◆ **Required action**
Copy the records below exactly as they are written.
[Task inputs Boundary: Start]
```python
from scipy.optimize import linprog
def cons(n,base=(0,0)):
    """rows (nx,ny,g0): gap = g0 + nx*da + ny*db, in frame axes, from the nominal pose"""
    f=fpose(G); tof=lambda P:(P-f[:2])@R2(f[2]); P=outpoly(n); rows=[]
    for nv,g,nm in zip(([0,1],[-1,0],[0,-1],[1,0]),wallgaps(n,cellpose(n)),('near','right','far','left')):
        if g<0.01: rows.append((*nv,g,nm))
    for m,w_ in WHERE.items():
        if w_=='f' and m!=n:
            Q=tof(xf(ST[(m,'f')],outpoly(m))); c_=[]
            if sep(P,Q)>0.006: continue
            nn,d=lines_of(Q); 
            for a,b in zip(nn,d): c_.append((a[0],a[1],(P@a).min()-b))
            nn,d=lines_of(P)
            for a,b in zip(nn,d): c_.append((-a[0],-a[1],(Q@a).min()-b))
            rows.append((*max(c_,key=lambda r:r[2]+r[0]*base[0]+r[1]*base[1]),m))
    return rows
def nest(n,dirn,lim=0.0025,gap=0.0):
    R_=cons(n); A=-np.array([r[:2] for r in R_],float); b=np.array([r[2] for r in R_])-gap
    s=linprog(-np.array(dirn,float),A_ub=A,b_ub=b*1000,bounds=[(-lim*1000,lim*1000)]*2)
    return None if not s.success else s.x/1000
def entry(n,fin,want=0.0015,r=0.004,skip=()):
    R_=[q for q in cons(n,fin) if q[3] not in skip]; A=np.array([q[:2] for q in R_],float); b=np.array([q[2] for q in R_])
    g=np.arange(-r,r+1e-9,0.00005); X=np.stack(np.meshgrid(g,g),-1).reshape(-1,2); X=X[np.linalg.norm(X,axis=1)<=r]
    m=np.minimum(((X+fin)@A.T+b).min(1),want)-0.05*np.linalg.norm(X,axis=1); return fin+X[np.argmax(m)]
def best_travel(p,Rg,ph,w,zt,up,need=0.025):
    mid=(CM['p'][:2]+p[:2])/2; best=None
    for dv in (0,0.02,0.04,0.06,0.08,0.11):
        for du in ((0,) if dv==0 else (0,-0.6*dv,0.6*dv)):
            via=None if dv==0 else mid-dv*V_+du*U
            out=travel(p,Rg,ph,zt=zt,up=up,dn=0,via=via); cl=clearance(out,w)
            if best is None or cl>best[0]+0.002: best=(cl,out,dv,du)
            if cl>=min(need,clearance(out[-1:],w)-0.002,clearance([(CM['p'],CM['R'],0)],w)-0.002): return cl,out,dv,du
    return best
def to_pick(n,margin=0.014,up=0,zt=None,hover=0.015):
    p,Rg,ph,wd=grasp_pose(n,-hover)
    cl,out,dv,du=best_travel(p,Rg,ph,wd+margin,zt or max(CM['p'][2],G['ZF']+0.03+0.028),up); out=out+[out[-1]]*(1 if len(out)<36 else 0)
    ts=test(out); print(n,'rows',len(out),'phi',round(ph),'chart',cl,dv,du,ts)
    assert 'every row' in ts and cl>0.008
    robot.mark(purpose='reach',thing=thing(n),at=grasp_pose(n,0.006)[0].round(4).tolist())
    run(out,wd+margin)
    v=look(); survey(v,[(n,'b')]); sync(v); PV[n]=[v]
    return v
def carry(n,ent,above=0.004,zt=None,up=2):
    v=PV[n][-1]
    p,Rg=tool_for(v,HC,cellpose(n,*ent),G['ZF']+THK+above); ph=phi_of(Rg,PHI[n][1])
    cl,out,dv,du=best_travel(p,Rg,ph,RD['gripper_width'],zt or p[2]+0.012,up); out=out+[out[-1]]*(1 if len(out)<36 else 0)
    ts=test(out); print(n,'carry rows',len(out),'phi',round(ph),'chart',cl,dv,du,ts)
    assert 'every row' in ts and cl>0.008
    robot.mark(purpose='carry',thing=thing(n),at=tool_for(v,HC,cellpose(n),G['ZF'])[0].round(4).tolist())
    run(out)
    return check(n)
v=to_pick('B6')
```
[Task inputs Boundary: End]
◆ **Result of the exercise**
```python
from scipy.optimize import linprog
def cons(n,base=(0,0)):
    """rows (nx,ny,g0): gap = g0 + nx*da + ny*db, in frame axes, from the nominal pose"""
    f=fpose(G); tof=lambda P:(P-f[:2])@R2(f[2]); P=outpoly(n); rows=[]
    for nv,g,nm in zip(([0,1],[-1,0],[0,-1],[1,0]),wallgaps(n,cellpose(n)),('near','right','far','left')):
        if g<0.01: rows.append((*nv,g,nm))
    for m,w_ in WHERE.items():
        if w_=='f' and m!=n:
            Q=tof(xf(ST[(m,'f')],outpoly(m))); c_=[]
            if sep(P,Q)>0.006: continue
            nn,d=lines_of(Q); 
            for a,b in zip(nn,d): c_.append((a[0],a[1],(P@a).min()-b))
            nn,d=lines_of(P)
            for a,b in zip(nn,d): c_.append((-a[0],-a[1],(Q@a).min()-b))
            rows.append((*max(c_,key=lambda r:r[2]+r[0]*base[0]+r[1]*base[1]),m))
    return rows
def nest(n,dirn,lim=0.0025,gap=0.0):
    R_=cons(n); A=-np.array([r[:2] for r in R_],float); b=np.array([r[2] for r in R_])-gap
    s=linprog(-np.array(dirn,float),A_ub=A,b_ub=b*1000,bounds=[(-lim*1000,lim*1000)]*2)
    return None if not s.success else s.x/1000
def entry(n,fin,want=0.0015,r=0.004,skip=()):
    R_=[q for q in cons(n,fin) if q[3] not in skip]; A=np.array([q[:2] for q in R_],float); b=np.array([q[2] for q in R_])
    g=np.arange(-r,r+1e-9,0.00005); X=np.stack(np.meshgrid(g,g),-1).reshape(-1,2); X=X[np.linalg.norm(X,axis=1)<=r]
    m=np.minimum(((X+fin)@A.T+b).min(1),want)-0.05*np.linalg.norm(X,axis=1); return fin+X[np.argmax(m)]
def best_travel(p,Rg,ph,w,zt,up,need=0.025):
    mid=(CM['p'][:2]+p[:2])/2; best=None
    for dv in (0,0.02,0.04,0.06,0.08,0.11):
        for du in ((0,) if dv==0 else (0,-0.6*dv,0.6*dv)):
            via=None if dv==0 else mid-dv*V_+du*U
            out=travel(p,Rg,ph,zt=zt,up=up,dn=0,via=via); cl=clearance(out,w)
            if best is None or cl>best[0]+0.002: best=(cl,out,dv,du)
            if cl>=min(need,clearance(out[-1:],w)-0.002,clearance([(CM['p'],CM['R'],0)],w)-0.002): return cl,out,dv,du
    return best
def to_pick(n,margin=0.014,up=0,zt=None,hover=0.015):
    p,Rg,ph,wd=grasp_pose(n,-hover)
    cl,out,dv,du=best_travel(p,Rg,ph,wd+margin,zt or max(CM['p'][2],G['ZF']+0.03+0.028),up); out=out+[out[-1]]*(1 if len(out)<36 else 0)
    ts=test(out); print(n,'rows',len(out),'phi',round(ph),'chart',cl,dv,du,ts)
    assert 'every row' in ts and cl>0.008
    robot.mark(purpose='reach',thing=thing(n),at=grasp_pose(n,0.006)[0].round(4).tolist())
    run(out,wd+margin)
    v=look(); survey(v,[(n,'b')]); sync(v); PV[n]=[v]
    return v
def carry(n,ent,above=0.004,zt=None,up=2):
    v=PV[n][-1]
    p,Rg=tool_for(v,HC,cellpose(n,*ent),G['ZF']+THK+above); ph=phi_of(Rg,PHI[n][1])
    cl,out,dv,du=best_travel(p,Rg,ph,RD['gripper_width'],zt or p[2]+0.012,up); out=out+[out[-1]]*(1 if len(out)<36 else 0)
    ts=test(out); print(n,'carry rows',len(out),'phi',round(ph),'chart',cl,dv,du,ts)
    assert 'every row' in ts and cl>0.008
    robot.mark(purpose='carry',thing=thing(n),at=tool_for(v,HC,cellpose(n),G['ZF'])[0].round(4).tolist())
    run(out)
    return check(n)
v=to_pick('B6')
```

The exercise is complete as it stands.